Pero no todos los símbolos que nos representan son tan bonitos como la mochila arhuaca o la palma de cera. A los colombianos, ante todo, nos reconocen en el mundo por la droga y la violencia que esta genera. Y los colombianos también manejamos nuestro propio sistema de antisímbolos.

La droga

Quienes hacia 1975 éramos adolescentes seguidores del rock y del pop celebramos con júbilo el éxito No no song, del ex Beatle Ringo Starr, que en uno de sus versos mencionaba a un personaje que le ofrecía marihuana colombiana. Y la celebramos porque Ringo nos hacía el grandísimo favor de poner el nombre de Colombia en los listados de éxitos del momento.

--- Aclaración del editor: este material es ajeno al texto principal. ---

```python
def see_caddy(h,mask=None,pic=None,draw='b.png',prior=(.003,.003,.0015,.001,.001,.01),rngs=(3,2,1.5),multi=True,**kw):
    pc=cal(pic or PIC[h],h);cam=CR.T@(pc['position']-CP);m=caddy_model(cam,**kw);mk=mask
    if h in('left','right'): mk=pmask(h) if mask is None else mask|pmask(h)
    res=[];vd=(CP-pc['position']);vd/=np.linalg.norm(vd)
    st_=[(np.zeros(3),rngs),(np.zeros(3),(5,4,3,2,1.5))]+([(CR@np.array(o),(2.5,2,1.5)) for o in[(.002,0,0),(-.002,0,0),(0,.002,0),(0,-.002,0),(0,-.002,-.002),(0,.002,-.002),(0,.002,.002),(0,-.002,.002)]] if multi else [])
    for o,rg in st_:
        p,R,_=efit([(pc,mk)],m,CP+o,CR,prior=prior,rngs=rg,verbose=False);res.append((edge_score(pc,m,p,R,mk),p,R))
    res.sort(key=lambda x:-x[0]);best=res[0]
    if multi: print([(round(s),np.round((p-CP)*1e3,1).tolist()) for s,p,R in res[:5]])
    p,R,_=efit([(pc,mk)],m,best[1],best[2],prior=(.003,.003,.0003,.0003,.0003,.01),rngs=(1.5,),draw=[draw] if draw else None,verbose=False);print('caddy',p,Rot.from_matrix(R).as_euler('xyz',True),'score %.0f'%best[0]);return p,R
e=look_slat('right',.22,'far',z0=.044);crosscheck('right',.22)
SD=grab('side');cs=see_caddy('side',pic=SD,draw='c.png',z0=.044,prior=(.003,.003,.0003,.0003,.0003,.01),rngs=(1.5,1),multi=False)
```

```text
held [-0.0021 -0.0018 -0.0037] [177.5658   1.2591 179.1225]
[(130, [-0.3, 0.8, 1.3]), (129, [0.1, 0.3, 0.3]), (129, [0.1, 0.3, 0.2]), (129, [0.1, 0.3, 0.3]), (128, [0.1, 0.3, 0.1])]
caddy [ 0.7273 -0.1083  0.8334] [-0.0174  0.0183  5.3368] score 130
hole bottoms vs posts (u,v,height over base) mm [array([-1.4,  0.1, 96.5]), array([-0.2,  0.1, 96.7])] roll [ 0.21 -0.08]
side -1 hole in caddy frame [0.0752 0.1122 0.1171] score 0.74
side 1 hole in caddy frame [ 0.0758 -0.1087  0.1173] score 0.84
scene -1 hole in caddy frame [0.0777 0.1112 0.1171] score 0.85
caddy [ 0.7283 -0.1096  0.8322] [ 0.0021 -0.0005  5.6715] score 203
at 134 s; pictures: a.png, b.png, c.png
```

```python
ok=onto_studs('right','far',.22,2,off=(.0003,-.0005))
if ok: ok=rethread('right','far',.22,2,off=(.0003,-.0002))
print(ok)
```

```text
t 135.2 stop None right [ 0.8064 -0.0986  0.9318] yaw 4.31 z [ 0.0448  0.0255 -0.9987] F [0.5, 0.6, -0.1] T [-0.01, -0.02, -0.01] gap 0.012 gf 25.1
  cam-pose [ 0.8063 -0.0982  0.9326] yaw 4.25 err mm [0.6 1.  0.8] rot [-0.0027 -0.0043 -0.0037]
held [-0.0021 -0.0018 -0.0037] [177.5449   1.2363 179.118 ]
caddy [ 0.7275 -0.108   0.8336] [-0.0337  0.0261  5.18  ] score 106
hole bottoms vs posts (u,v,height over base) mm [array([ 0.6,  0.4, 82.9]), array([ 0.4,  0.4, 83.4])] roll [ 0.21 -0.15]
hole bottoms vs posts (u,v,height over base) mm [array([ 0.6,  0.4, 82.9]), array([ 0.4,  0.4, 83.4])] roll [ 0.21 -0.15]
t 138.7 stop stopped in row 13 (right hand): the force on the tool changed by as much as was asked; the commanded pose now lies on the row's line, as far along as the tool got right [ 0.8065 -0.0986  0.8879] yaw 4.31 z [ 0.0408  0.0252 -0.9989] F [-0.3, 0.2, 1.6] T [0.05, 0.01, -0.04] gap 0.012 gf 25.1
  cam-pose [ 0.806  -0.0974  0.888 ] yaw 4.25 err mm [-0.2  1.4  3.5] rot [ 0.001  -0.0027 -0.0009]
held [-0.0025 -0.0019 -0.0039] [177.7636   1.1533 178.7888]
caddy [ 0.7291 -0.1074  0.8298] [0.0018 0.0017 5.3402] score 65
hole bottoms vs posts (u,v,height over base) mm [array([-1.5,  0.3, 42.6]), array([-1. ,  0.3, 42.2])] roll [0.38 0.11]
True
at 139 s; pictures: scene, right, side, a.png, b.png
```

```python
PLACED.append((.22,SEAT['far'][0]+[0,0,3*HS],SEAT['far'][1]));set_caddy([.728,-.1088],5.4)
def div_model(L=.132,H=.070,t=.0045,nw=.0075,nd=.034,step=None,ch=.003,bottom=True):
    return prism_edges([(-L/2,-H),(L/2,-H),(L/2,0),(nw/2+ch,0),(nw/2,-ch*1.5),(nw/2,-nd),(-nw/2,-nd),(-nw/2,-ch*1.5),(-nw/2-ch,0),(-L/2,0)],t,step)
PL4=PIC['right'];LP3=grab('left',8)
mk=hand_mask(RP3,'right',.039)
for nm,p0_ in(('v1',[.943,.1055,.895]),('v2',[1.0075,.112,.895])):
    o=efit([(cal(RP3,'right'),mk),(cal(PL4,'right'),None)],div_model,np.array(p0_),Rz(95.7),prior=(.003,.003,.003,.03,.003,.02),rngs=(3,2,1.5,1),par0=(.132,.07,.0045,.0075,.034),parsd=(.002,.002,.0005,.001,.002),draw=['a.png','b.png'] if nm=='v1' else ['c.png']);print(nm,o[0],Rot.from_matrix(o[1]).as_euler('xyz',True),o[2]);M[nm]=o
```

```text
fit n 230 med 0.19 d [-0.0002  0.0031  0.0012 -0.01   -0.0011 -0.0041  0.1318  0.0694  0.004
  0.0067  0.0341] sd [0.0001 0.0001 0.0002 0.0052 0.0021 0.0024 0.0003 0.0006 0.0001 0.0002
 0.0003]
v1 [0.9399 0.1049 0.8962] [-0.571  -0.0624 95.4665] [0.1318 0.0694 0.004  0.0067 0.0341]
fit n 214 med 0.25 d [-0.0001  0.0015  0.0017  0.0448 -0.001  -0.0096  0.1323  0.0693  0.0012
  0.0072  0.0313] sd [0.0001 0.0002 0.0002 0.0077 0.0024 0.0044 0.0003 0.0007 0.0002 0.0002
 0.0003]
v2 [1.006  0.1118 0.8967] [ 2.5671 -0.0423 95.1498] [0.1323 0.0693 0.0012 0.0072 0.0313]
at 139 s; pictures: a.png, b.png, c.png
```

Han pasado 34 años y el ingenuo júbilo juvenil de aquel entonces se ha transformado en una triste resignación. Desde hace marras nos hemos acostumbrado a que el nombre de Colombia sea, por encima de todo, sinónimo de droga. Y no solo de droga. También nos conocen en el mundo por violentos, por traquetos, por las masacres, por el desplazamiento…

La cocaína es el antisímbolo por excelencia de Colombia porque ha sido el motor de buena parte de sus males. Antes de la cocaína Colombia estaba lejos de ser un paraíso. Era un país violento, desigual, marcado por toda suerte de intolerancias.

Pero, como consecuencia del tráfico de cocaína y su poder ilimitado de corrupción, la guerrilla y los paramilitares no solo consiguieron un medio de financiación sino que se convirtió casi en la finalidad de su existencia. El poder corruptor de la cocaína ha permeado todos los estamentos de los poderes públicos y privados. Gracias a la cocaína y a los paraísos artificiales que esta generó (entre ellos bonanzas que disimularon crisis económicas que habrían sido más severas) la sociedad colombiana se volvió proclive a celebrar los éxitos de quienes coronan. Aprendió a voltear la mirada ante horrores como el desplazamiento o los falsos positivos porque el fin justifica los medios. 

La guerrilla

Gracias a la guerrilla, Colombia aparece en las listas rojas que manejan las embajadas de gran parte de los países del mundo. Además, a partir de sus vínculos cada vez más estrechos con la delincuencia común se convirtió en el antisímbolo nacional por excelencia. No solo la vemos como la principal causa (y en ciertos casos única causa) de todos los males que padece Colombia, sino que su eventual exterminio justifica o al menos relativiza atrocidades como el desplazamiento, las masacres de los paramilitares y los falsos positivos. La arrogancia y los repetidos gestos criminales del Secretariado de las Farc han sido de gran ayuda para que se mantengan como el antisímbolo supremo en el imaginario de los colombianos.

El traqueto

El traqueto ha logrado, sobre todo a partir de los años ochenta, exportar sus hábitos, gustos y valores cívicos y morales a amplios sectores de la población que no tienen ningún vínculo directo con el tráfico de cocaína. Se han vuelto comunes desde cortes de pelo y maneras de hablar propios de ellos hasta comportamientos escandalosos tales como poner música a todo volumen sin respetar el derecho al reposo de los vecinos, engallar vehículos con vidrios ahumados y toda clase de adornos y sistemas de sonido de alto vatiaje, exhibir en lugares públicos mujeres voluptuosas, hacerse notar, hablar duro, ostentar. Es tal el poder de fascinación que el traqueto ejerce, aún entre quienes detestan sus hábitos, que los principales éxitos de la televisión colombiana han sido Sin tetas no hay paraíso, El cartel, El capo y Las muñecas de la mafia.

Los paras

Más allá de su maldad evidente, aún hoy en día los paramilitares mantienen el aura de haber sido el mal necesario al que acudió un país llevado por las atrocidades de la guerrilla. Su vinculación estrecha con el narcotráfico y sus prácticas para apoderarse de las mejores tierras de Colombia no parecen haber calado demasiado hondo en la conciencia de los colombianos comunes, mucho más propensos a rechazar los crímenes y atrocidades de la guerrilla. Como secuela de este antisímbolo están los cuatro millones de desplazados, varios de los cuales viven en andenes y semáforos, ante la mirada indiferente de millones de colombianos que se autoproclaman gente de bien.